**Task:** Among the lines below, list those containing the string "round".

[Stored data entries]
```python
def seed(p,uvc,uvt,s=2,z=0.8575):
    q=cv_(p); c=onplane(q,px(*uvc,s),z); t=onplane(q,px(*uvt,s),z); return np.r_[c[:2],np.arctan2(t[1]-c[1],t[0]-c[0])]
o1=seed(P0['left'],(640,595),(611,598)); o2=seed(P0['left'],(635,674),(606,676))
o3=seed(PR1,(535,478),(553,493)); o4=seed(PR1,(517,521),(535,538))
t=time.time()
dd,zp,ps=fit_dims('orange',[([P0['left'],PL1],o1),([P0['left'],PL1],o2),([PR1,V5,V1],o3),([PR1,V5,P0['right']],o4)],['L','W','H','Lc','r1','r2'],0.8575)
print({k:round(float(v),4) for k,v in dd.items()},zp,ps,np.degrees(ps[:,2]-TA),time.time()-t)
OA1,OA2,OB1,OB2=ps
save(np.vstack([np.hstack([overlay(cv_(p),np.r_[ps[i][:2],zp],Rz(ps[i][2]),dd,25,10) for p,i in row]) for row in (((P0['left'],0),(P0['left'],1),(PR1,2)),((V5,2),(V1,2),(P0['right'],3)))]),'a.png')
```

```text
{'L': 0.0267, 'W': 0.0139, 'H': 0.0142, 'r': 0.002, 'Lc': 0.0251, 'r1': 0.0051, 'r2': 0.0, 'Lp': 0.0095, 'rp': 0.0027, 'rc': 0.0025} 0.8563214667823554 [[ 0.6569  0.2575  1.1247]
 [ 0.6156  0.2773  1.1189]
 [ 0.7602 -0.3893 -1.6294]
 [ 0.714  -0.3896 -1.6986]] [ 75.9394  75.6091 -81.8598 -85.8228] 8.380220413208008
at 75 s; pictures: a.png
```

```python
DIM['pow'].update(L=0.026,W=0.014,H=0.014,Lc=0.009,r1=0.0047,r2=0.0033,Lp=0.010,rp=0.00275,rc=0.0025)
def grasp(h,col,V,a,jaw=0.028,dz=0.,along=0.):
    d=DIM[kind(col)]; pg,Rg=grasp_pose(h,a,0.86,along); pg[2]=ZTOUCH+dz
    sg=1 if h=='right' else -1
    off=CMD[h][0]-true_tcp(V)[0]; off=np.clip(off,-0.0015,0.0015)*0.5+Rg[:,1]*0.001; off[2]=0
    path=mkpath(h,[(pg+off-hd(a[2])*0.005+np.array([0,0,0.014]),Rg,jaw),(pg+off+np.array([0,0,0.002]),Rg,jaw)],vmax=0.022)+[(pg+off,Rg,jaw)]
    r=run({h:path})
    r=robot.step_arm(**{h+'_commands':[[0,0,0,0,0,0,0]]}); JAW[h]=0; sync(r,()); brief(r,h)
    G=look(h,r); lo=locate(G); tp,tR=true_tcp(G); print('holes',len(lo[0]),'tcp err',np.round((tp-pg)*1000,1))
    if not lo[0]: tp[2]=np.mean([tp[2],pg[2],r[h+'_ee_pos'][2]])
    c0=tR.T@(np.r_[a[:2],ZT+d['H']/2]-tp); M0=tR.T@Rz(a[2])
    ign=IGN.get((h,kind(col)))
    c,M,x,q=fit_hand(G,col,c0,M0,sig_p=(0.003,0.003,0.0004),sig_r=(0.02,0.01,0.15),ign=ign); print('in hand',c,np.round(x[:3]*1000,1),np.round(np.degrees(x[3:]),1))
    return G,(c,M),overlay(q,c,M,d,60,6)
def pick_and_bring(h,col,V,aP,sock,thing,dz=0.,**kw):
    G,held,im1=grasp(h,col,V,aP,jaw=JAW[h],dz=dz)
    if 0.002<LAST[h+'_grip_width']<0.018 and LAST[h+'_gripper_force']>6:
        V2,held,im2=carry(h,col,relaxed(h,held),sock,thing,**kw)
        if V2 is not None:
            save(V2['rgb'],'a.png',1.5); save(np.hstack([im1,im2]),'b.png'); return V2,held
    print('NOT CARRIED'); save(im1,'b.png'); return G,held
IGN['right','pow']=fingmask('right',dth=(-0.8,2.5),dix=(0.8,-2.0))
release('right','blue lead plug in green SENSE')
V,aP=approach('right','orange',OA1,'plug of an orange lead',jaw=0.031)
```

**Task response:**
print({k:round(float(v),4) for k,v in dd.items()},zp,ps,np.degrees(ps[:,2]-TA),time.time()-t)
    G=look(h,r); lo=locate(G); tp,tR=true_tcp(G); print('holes',len(lo[0]),'tcp err',np.round((tp-pg)*1000,1))
    c,M,x,q=fit_hand(G,col,c0,M0,sig_p=(0.003,0.003,0.0004),sig_r=(0.02,0.01,0.15),ign=ign); print('in hand',c,np.round(x[:3]*1000,1),np.round(np.degrees(x[3:]),1))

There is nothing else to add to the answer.